Mashatile praised moves by the president to arrest the energy generation crisis by giving the green light to independent power producers (IPPs).
He said Eskom had been a monopoly for too long and this had created a number of weaknesses. “Now that we recognise the weaknesses of the monopoly, we are opening the way for more participants, especially renewables and, by allowing corporates to generate [energy], we are ensuring that all of us can help increase the supply of energy. We need it to grow the economy.”
Mashatile said IPPs would not mean the end of Eskom. Instead they would bring about much-needed competition which would force Eskom to reduce its prices.
On the growing debt crisis at Eskom, Mashatile urged that a proposal by trade union federation Cosatu should not be dismissed. Cosatu had proposed that Eskom’s debt be cut by using funds from state-development institutions and the Public Investment Corporation (PIC), which oversees mainly government worker pensions.
“I think the proposal by Cosatu should be examined; it is not new. Many of us have made this proposal in the past.”
He said Eskom already had a loan of more than R100 000 from PIC.
“So, instead of staying with the loan, convert it into equity. If you do that you reduce the debt burden on Eskom, making it more economically viable.
“Cosatu is not saying Eskom should start afresh and bring in more money,” he said. “That money is already there but it could be used better by being equity instead of a loan.
“Let us not run away. The money of the workers is not going to be thrown down the drain. The money of the workers is already there. How do we make sure that it is used better?”
The Sona was delayed for almost two hours on Thursday evening.
The delay began with an objection made by the EFF to the presence of former deputy president FW de Klerk.
The EFF said its members would not sit under the same roof as a man with blood on his hands.
Last week De Klerk said in an interview that he did not believe that apartheid was a crime against humanity.
Mashatile said that De Klerk’s presence at the event was a non-factor and the priority for the ANC-led government was nation building.
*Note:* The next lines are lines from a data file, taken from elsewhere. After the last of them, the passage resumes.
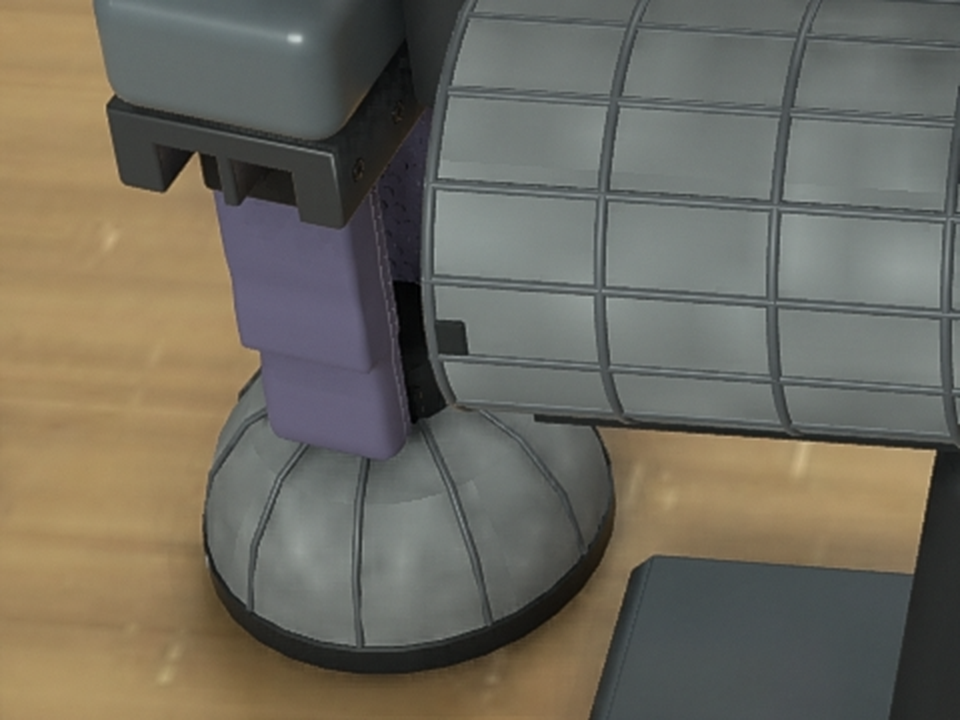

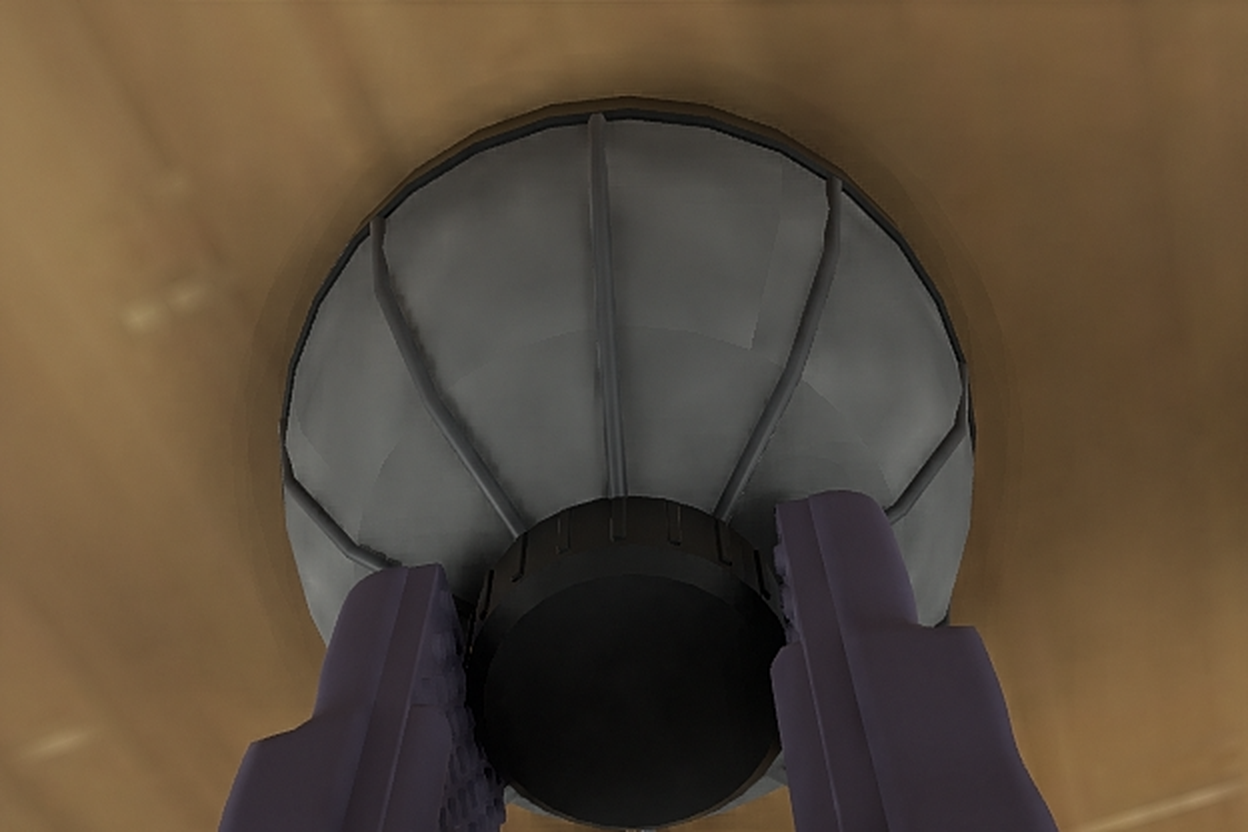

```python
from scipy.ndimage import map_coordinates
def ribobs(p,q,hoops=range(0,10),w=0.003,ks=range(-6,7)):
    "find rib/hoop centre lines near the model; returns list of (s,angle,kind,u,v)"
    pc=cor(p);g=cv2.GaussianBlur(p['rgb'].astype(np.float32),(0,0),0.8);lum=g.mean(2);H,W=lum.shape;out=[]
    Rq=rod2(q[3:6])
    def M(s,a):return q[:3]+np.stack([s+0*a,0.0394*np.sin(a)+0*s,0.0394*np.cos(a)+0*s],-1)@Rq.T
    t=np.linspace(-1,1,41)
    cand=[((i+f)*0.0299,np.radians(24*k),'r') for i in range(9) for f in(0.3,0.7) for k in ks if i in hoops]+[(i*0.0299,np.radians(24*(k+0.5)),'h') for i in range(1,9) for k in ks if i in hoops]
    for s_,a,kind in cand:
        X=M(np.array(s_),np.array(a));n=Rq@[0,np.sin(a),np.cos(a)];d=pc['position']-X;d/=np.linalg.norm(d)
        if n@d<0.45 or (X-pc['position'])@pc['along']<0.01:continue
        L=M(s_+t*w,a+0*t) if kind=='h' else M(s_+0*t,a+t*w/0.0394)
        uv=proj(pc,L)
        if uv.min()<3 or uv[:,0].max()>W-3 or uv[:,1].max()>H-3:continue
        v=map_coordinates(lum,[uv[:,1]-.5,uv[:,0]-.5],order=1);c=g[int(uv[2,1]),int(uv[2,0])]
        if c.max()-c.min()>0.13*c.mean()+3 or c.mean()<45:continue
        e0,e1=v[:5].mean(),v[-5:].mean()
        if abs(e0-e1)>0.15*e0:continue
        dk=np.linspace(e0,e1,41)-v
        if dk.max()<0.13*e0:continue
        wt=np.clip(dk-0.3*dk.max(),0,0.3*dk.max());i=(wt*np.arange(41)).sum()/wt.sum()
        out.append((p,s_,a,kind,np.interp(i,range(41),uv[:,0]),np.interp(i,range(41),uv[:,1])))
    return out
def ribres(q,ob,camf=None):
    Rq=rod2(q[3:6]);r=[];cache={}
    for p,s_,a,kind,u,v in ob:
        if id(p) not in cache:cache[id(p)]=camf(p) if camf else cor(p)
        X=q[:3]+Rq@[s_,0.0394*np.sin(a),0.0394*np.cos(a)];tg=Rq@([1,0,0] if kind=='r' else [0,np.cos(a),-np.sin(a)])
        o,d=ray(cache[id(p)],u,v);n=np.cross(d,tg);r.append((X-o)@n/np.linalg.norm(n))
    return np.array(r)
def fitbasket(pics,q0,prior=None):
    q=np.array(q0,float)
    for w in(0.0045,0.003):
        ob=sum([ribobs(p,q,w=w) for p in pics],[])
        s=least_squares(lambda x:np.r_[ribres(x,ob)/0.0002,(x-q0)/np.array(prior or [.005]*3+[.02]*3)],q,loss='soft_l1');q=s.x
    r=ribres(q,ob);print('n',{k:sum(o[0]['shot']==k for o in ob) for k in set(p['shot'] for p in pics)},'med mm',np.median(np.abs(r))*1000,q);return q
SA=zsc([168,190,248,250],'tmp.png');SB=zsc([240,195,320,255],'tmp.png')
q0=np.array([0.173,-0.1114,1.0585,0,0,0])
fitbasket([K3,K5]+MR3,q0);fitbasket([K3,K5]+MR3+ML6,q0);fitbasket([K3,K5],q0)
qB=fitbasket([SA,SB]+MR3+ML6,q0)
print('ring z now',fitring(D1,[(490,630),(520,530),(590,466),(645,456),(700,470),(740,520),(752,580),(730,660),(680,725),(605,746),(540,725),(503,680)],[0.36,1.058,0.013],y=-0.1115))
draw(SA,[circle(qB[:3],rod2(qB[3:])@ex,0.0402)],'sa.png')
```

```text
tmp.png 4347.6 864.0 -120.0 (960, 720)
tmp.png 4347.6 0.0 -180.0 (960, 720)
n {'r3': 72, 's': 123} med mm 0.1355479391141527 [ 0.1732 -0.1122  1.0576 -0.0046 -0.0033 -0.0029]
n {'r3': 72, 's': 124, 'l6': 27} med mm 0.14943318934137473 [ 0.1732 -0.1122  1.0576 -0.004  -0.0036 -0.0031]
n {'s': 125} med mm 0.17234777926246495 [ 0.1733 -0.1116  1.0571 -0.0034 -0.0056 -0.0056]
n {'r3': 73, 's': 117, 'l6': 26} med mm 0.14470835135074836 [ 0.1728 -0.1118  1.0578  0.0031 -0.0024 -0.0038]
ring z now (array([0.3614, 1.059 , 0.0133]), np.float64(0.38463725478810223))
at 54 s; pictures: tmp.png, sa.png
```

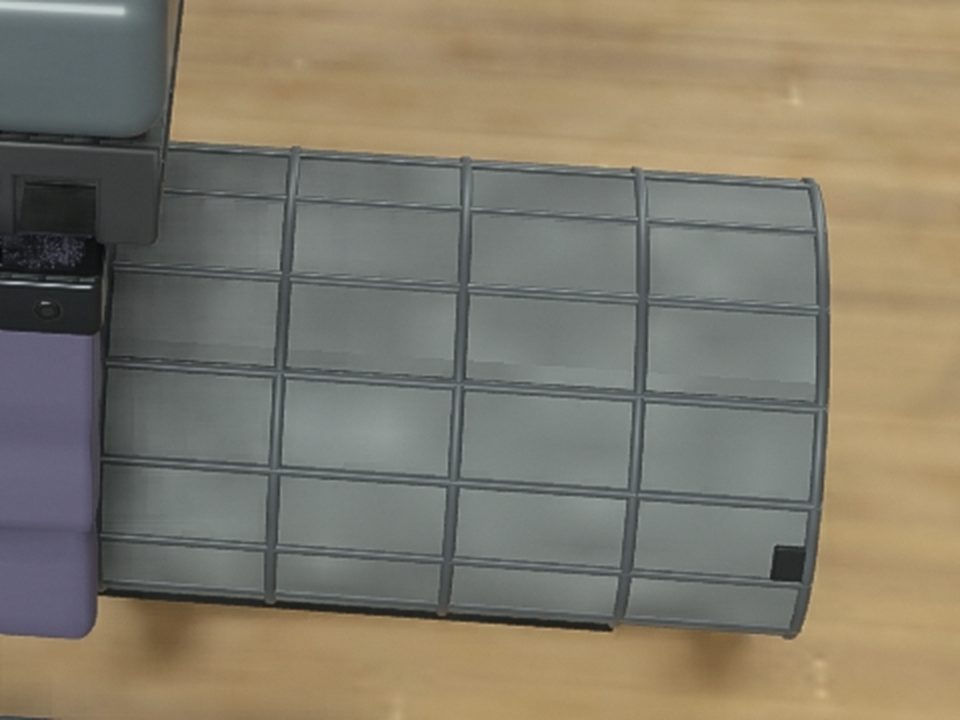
“We are not interested in De Klerk. For me what De Klerk does is neither here nor there. His time is gone; let us focus on the future. We want to build a South Africa for all who live in it, black and white.
“I spent most of my day on Tuesday talking to Afrikaners in this country. We came out of that meeting with everybody saying we care about the country and we want to get involved.
“On Tuesday I will meet Afrikaners in Pretoria to talk to them about how we build this country and take it forward together,” Mashatile said.
“I don’t want the country to waste time making De Klerk an issue. I don’t care whether he attends Sona or not. It is not an issue.”